Time Bandits was a child’s fantasy FX clambering frame which also housed adult British comedy. There’s a lot of dark urbanity nestling here and his next film, Brazil, took this darker side into a blockbuster fairy tale of flirty paranoia which also doubles as the real film of Orwell’s 1984.

Like Orson Welles and Stanley Kubrick before him, Gilliam seems less specifically an American filmmaker - not just in the sense of the months, money and murder it takes - than a comfortably global maverick. Gilliam has been based on British soil for a while now (he has a castle that takes up half the hill of Highgate), but his atopical worlds fit into no obvious national fabric - there is nothing characteristic of them save their maker’s obvious manic delight at the absurd astronomical universe of cinema’s possibilities.

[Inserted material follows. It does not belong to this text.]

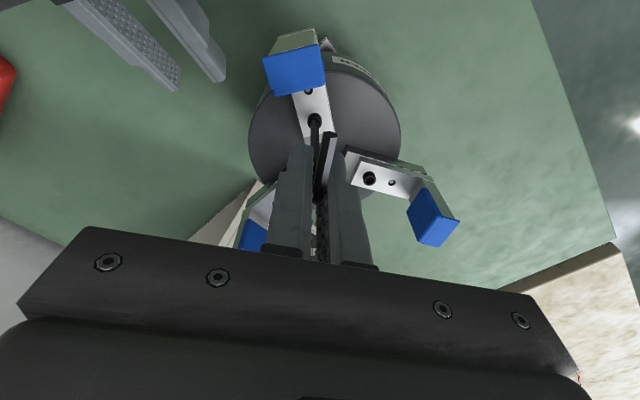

Gilliam’s name burst into life through the interruptive/cohesive animation bites he provided for Monty Python. Python often did its best to turn the company themselves into cartoon, and this persists in Gilliam'’ films, where the director routinely regards his actors as objects to be bent out of shape, to be puttied and catapulted, folded and flung at will. But if the Pythons echoed a clear British tradition of logical whimsy, Gilliam’s deregulated world is more demonic.

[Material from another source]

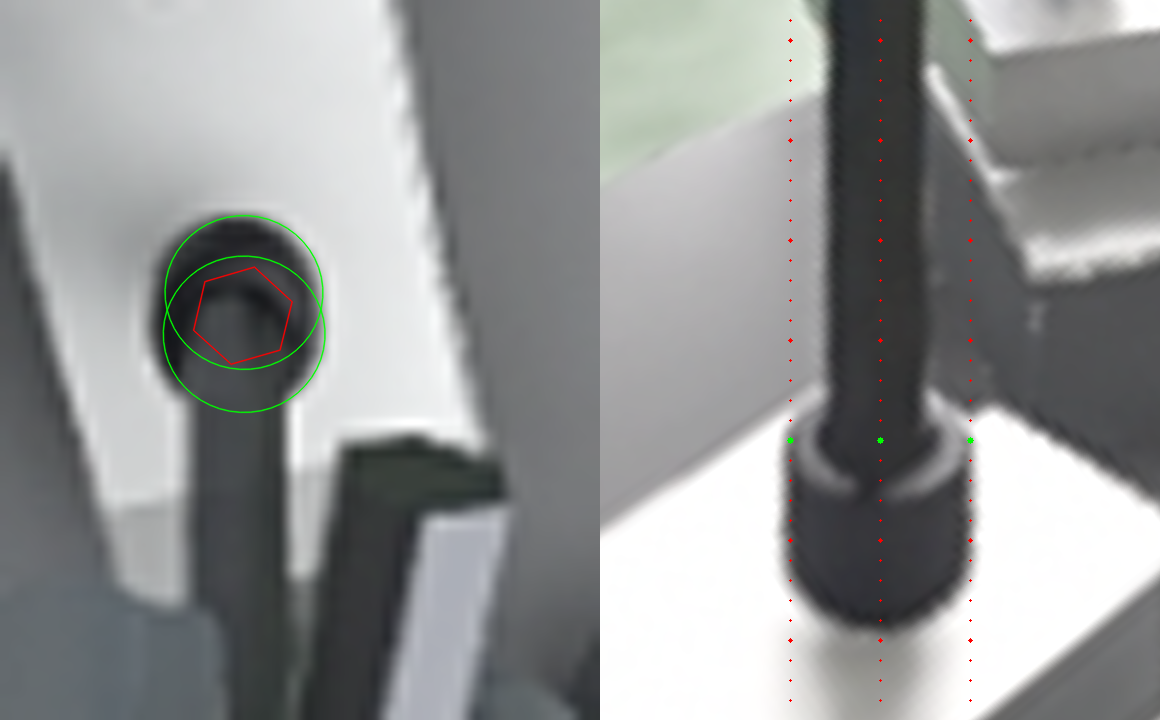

If we have any idea what a trilogy is, the Time Bandits, Brazil and Baron Munchausen might loosely comprise such a thing. It’s one long wonderful life: child (Time Bandits); man (Jonathan Pryce in Brazil); and wise, wizened uber-OAP in Munchausen. Child and the old man have open eyes and minds and their dreams come true. The poor sod at the dystopic centre of Brazil, on the other hand, is flung down a plughole of paranoiac irreality: he dreams of flight, but the dream isn’t strong enough to dislodge the mad build-up of the day. The ultimate nightmare image of Brazil consists of apparatus which keeps the eyelids apart; thus is dreaming’s digestion and relief done away with.

It’s as if Gilliam were saying you get the world your dreams deserve. One might say the same thing about directors - those creatures of habitual whinge always claim it’s the "medium’s fault" that they’ve been disbarred from Art and had to settle instead for the terrifying privation of Beverly Hills luxury, poor lambs. There are directors who expose such hackspeak for the failure of nerve it is; who drag the massive lumber of some dream always just beyond the next budget: Kubrick’s unmade Napoleon, Cimino’s unrealisable Heaven, Coppola’s whole career… and Gilliam’s Munchausen.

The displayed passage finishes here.